Catching his eye, she raised a hand to show him a package. "I brought sustenance."
"Oh?"
"A sandwich." She made her way to the chair he'd practically melted into, but didn't sit. "I see you've made yourself comfortable."
He shrugged, glancing down at his stockinged feet, which were resting comfortably on the table in front of him. "I guess."
Her lips tweaked upwards slightly. Tom watched as she bent over, setting the sandwich on the table with a ridiculous amount of precision. Whether it was a peace offering or a bribe, he couldn't tell.

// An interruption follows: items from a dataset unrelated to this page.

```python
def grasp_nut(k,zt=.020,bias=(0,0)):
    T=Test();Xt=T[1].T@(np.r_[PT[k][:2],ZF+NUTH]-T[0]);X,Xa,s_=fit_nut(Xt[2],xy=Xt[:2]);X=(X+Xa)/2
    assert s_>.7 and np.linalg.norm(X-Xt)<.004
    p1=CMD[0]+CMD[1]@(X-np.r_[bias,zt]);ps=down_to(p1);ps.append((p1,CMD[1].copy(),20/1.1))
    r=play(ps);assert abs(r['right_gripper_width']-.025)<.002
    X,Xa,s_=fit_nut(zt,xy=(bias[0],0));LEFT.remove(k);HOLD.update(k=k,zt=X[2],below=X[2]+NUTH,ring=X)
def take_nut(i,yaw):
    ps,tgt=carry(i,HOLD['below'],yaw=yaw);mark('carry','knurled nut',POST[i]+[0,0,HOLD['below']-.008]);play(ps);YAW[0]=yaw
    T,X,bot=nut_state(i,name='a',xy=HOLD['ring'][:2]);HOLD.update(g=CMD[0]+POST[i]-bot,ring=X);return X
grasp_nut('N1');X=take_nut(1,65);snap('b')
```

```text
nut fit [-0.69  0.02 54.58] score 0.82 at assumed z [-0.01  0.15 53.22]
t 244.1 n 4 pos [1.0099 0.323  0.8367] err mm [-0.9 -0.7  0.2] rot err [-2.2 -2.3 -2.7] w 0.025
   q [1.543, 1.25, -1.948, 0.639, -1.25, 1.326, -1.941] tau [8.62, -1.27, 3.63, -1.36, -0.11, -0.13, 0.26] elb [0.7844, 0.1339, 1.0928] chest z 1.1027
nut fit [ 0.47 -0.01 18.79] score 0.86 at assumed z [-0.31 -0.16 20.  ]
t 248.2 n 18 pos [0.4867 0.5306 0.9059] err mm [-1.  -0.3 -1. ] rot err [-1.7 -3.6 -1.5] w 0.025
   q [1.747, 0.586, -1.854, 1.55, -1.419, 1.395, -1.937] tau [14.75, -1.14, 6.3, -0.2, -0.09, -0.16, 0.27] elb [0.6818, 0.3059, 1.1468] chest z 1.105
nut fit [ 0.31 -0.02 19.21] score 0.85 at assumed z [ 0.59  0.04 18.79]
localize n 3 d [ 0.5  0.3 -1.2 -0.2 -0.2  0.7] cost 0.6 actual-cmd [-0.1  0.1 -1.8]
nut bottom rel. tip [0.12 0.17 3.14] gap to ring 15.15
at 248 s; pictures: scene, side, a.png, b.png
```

"Tuna on white bread. Mustard mixed in with the mayo. Pepper, but no salt. Lettuce, no tomato, and only a hint of red onion."
He couldn't quell his slow smile. "You remembered."
"You're the kind of man who isn't easily forgotten, Tom Chandler."
"Is that a good thing or a bad thing?"
Sasha's teeth flashed in a wide grin. "Yes?"
Tom nodded, understanding without any embellishment on the subject. He ran a hand across the hint of stubble on his cheek. "Well, if it makes any difference, you're not the kind of woman who fades into the shadows, either."
Her scowl wasn't genuine. "Well, that's disappointing."
"Right. Because you'd work well as a wall flower."
"Being discreet is part of my job, you know. I'm supposed to be somewhat bland and tractable, and easily able to adapt."
"Adaptable." He planted his elbow on the armrest of his chair, resting his chin on his palm. "You've perfected that part of it, at least. But you'll never be bland. Don't even get me started on the tractable part."
Somehow, she managed to make her smirk look innocent. "What is it they say? 'Well-behaved women rarely make history'."
"Who says that?"
Sinking down to sit on the arm of the chair adjacent to Tom's, Sasha sighed, casting him a wry, teasing kind of look. "Clearly it's women who are trying to justify their own bad behavior."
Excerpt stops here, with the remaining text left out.